Until then, the small private school was a powerhouse only in academia, not the new Atlantic Coast Conference. Its banner basketball achievement: a one-and-done cameo in the 1955 NCAA tournament.
Heck, it was only recently Mewhort learned of the place at all.
As a third-team all-state forward for DeVilbiss in 1958 — in the same Ohio class that included Jerry Lucas (Middletown) and John Havlicek (Bridgeport) — the 6-foot-4 Mewhort had offers to play for Ohio State and Michigan, but couldn’t make up his mind.
Fate had its opening. One night his senior season, he caught the eye of a Duke assistant, who happened to be in town recruiting one of his DeVilbiss teammates. The coach told Mewhort he’d love to have him visit.
“And I said, ‘Where's Duke?’” Mewhort said.
Next thing he knew, it was Easter weekend, and he was flying there.

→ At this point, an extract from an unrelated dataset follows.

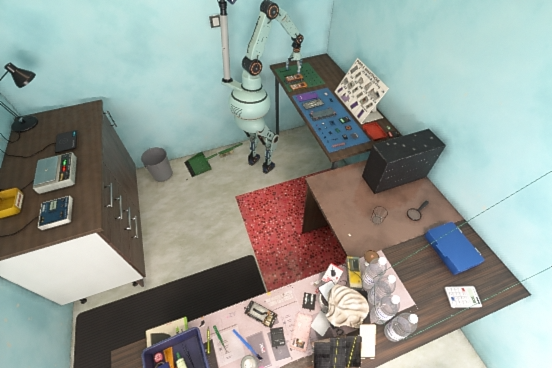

Almost from the second he walked onto the school’s Gothic wonderland of a campus, then into Duke Indoor Stadium (later renamed for former coach Eddie Cameron), he was sold.
“Number one, I thought, this is the most beautiful place I’ve ever seen, and it rained the whole weekend,” he said. “Number two, as I started to get a flavor of the early ACC, the Blue Devils played a great, running style of basketball. I thought, ‘Geez, that looks like it would be fun. I can live in a different part of the world and I can’t decide between Michigan and Ohio State. Let’s do it.’”
So he did, and never looked back.
Neither did Duke.
His sophomore year, under first-year coach Vic Bubas, the Blue Devils took off — at least when the calendar flipped to March.
“We had been whooped on so bad during the regular season by both Wake Forest and Carolina, and it was embarrassing,” Mewhort said. “But we were still 12-10 and coach had us believing we were going to be fine. The first night [at the ACC tournament in Raleigh], we were in the locker room, and he comes in with a newspaper. There was an article that basically said we were going to get killed. He said, ‘I don’t know how you guys feel, but here’s how I feel.’ He set the newspaper on fire, dropped it on the floor, and sent us out. We went running out and knocked over and broke a water cooler.”
With Mewhort as a key reserve, the Blue Devils didn’t stop until they had stunned North Carolina and Wake Forest to win the tournament and secure the ACC’s automatic bid to the big tourney. They kept it going there, too, beating Princeton and St. Joseph’s — coached by the great Jack Ramsay — at Madison Square Garden before falling to New York University in the Elite Eight.
Mewhort played a bigger role his final two years, including as a co-captain in 1961-62 on a team that featured Art Heyman and Jeff Mullins, both top-five NBA draft picks. (“My job was to make sure there was reasonably equal distribution to those two guys,” he said.)
Beset by the same win-the-league-tournament-or-else reality that MAC teams know today, Duke missed the then-25-team NCAA tournament both seasons despite a top-10 ranking.
But, no matter, the program was on the map, and on its way.
From there, Bubas led Duke to the Final Four in 1963, ‘64, and ‘66, and, a bit later, in 1980, along came some guy from Army with a hard-to-spell last name. Krzyzewski’s done OK, too, now in his 13th Final Four and in pursuit of a sixth national championship.
Meanwhile, Mewhort has watched it all with pride.
After attending law school at Duke, he and Martha returned to Toledo to raise their three children. But he remained an avid supporter of the school — his two daughters also went to Duke (son, Don, was a basketball standout at Wittenberg) — and, when he retired in 2017, he knew just where he wanted to be.
Back to his blue heaven in “God’s country.”
Back to where, as he savors Duke’s latest great March run, the reminders of its first are never far away.
“That banner that we won in 1960, that hangs in Cameron today,” Mewhort said. “Every time I go into Cameron, it's just nice to see. Even though it was gazillion years ago, that's where it started.”